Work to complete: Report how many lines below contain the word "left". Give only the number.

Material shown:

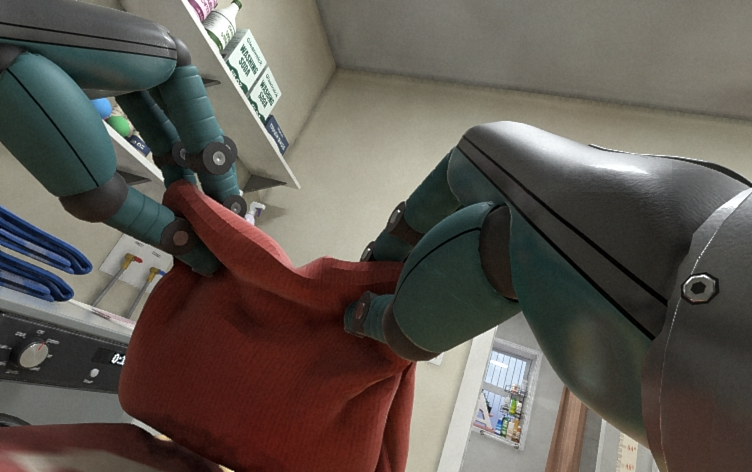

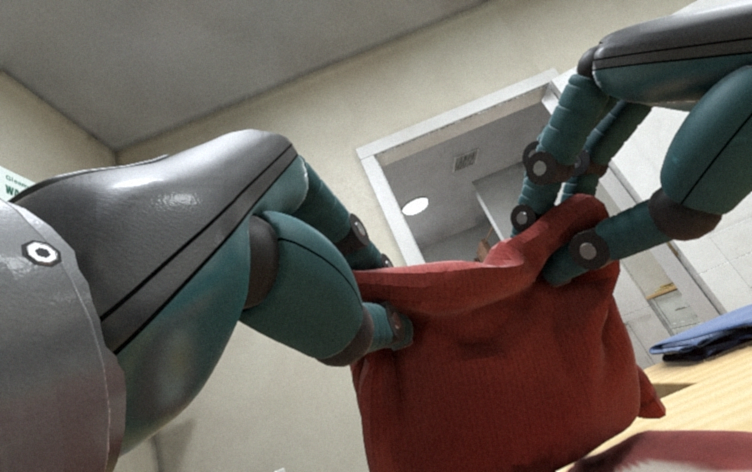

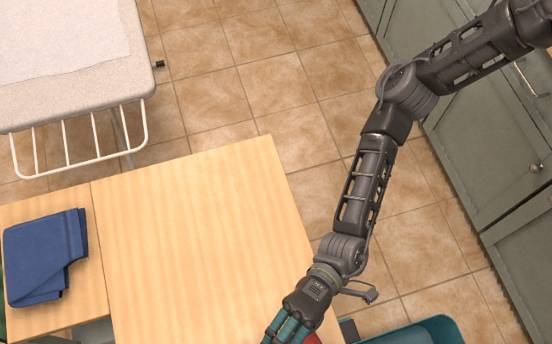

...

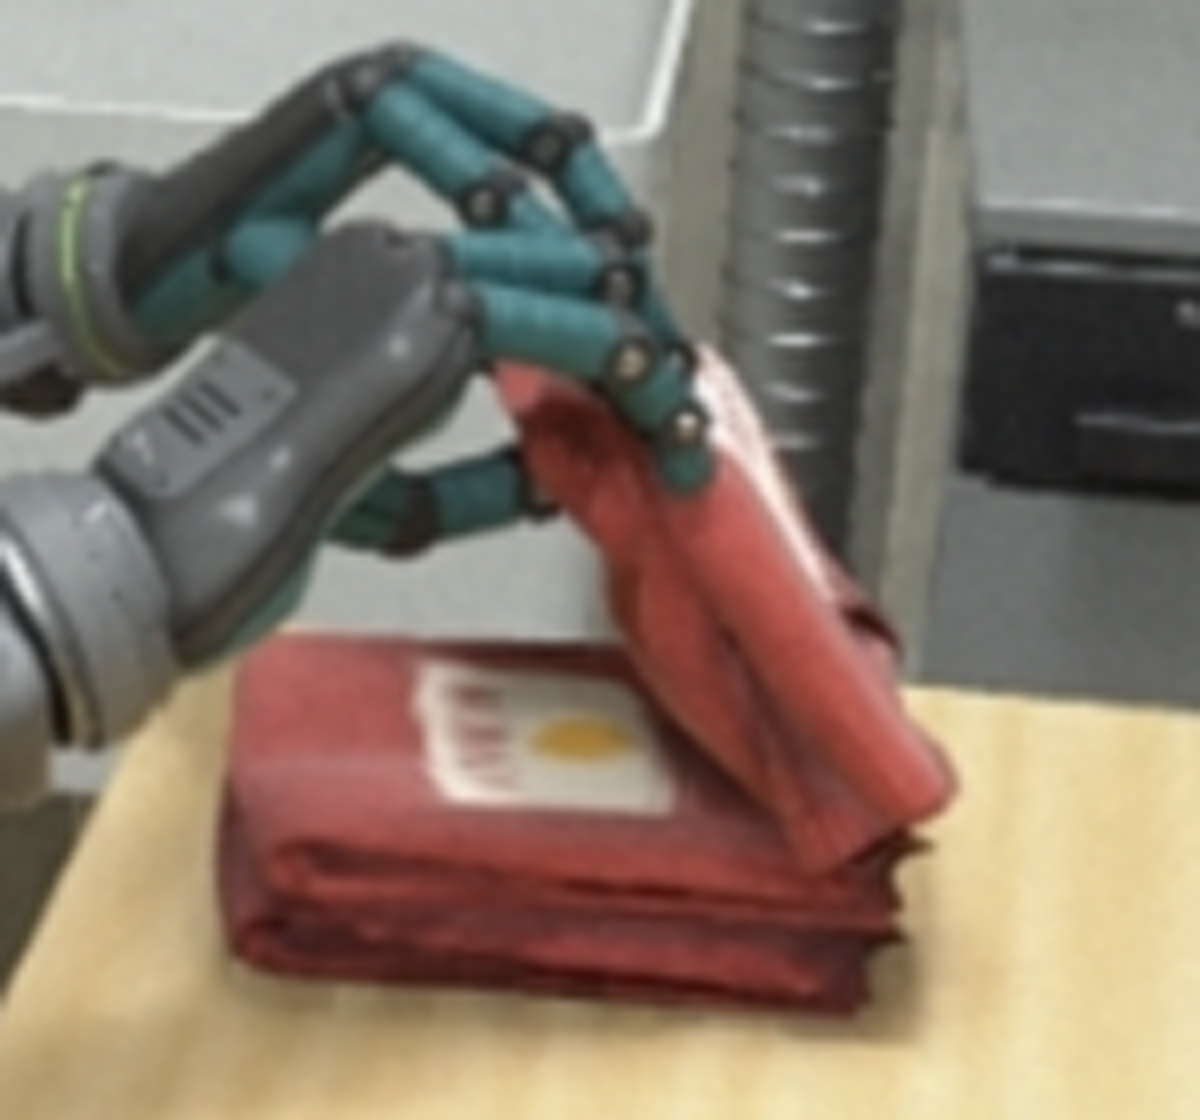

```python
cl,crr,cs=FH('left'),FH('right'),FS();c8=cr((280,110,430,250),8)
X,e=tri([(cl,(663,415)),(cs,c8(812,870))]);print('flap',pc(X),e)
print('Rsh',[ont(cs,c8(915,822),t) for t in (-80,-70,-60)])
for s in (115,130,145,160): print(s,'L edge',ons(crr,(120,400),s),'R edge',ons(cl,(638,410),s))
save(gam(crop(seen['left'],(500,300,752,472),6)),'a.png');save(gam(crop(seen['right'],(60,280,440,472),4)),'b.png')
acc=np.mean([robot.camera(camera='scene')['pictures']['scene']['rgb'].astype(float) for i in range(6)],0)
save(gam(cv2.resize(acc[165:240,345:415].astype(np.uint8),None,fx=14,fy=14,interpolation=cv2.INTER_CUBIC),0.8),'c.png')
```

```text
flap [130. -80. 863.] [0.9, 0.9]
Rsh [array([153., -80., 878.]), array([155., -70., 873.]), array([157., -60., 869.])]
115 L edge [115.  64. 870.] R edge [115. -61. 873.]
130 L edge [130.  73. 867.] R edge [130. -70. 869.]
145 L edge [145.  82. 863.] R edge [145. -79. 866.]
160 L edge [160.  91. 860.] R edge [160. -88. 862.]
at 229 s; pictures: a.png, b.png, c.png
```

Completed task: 2